REPLY: We thank Dr. Thie for his interest in our paper (1). Because we observed a very strong correlation between bone marrow standardized uptake value (SUV) and actual weight of the patient (as opposed to what was previously reported by Zasadny et al. (2) for a population of 28 females), we examined several approaches to calculate SUV, based mainly on lean body mass or body surface area, including those approaches reported by Sugawara et al. (3). We chose the method that showed the weakest correlation coefficient between weight and bone marrow SUV in our population—a method that turned out to be the one Dr. Thie accurately refers to as “female ideal body weight” in his letter.
Nevertheless, SUV calculations using either the male ideal body weight or the correct ideal body weight (f(H, sex)) gave similar results in correlation coefficients between bone marrow 18F-FDG uptake and weight (Table 1) and in the prognostic value of bone marrow hypermetabolism. This finding led us to the arguable choice of using a unique formula for the sake of simplicity in day-to-day clinical practice although possibly less accurate from a rigorous scientific point of view.
Effect of Correlation Parameter on SUV Calculation
Table 1 shows that, unlike Houseni et al. (4), we did not observe a significant correlation between bone marrow metabolism and patient age. We did observe a slight tendency toward a negative correlation but not reaching statistical significance. Moreover, the ratio of bone marrow activity to liver activity was obtained by comparing bone marrow metabolism to a patient's own liver, not to the livers of a healthy population. The only effect of a rising liver SUV with age would be a decrease in the likelihood of detecting abnormal bone marrow activity in older patients.

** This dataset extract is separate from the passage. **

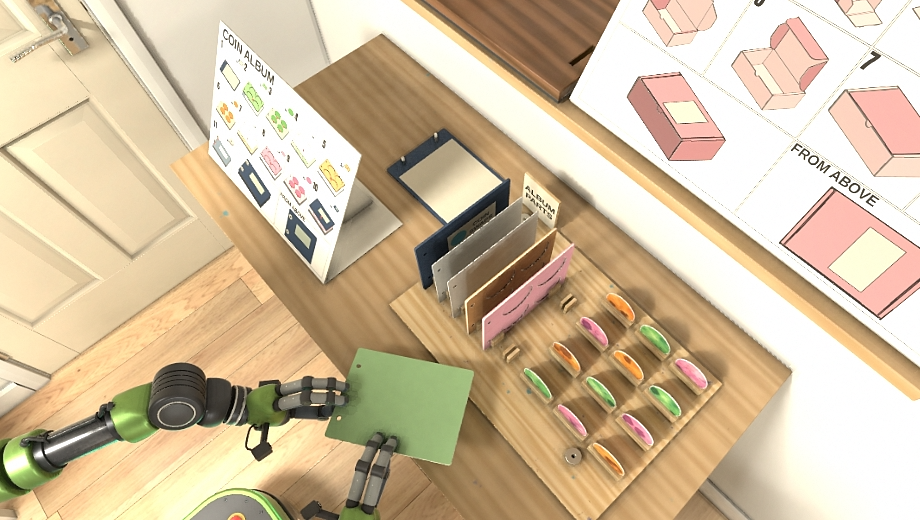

However, as reported by El-Haddad et al. (5), there seemed to be a plateau after the fifth decade of life, an age group that comprises most lung cancer patients.
To evaluate the prognostic value of tumor SUV, most authors in the literature up to now have used the standard weight-corrected SUV. We preferred to use this approach as well, considering that this factor was one of the few, along with stage of disease-related variables, that were consistently reported in multivariate analyses in similar studies. Again, the calculation of the SUV with the correct ideal-body-weight approach provided a similar prognostic value.
We agree that multiple comparisons can sometimes be misleading for variables with borderline significance. The impact of the number of variables is more complex in multivariate analyses. To minimize this problem, we adhered to a rule of thumb that recommends that a Cox model should have at least 10 outcomes per variable included (6). According to the size of our sample (120 patients, 84 deaths), we would be allowed to include as many as 8 different factors in a single model. With the backward-deletion approach, a maximum of 10 factors was entered simultaneously in a model because variables that were obviously not independent were not all included. For example, among all the stage-related factors, only the most significant factor was included in the model (N factor). Using the forward-selection method, no more than 7 factors were entered simultaneously.
We are confident that the prognostic value of bone marrow hypermetabolism we reported is not just a statistical aberration but reflects some real underlying pathophysiologic processes. We certainly agree that further investigations are of interest to understand the physiology of 18F-FDG uptake in bone marrow. Dynamic acquisitions could shed additional light by decoupling uptake rate from distribution issues, but this was unfortunately not an option in a retrospective analysis of clinical scans.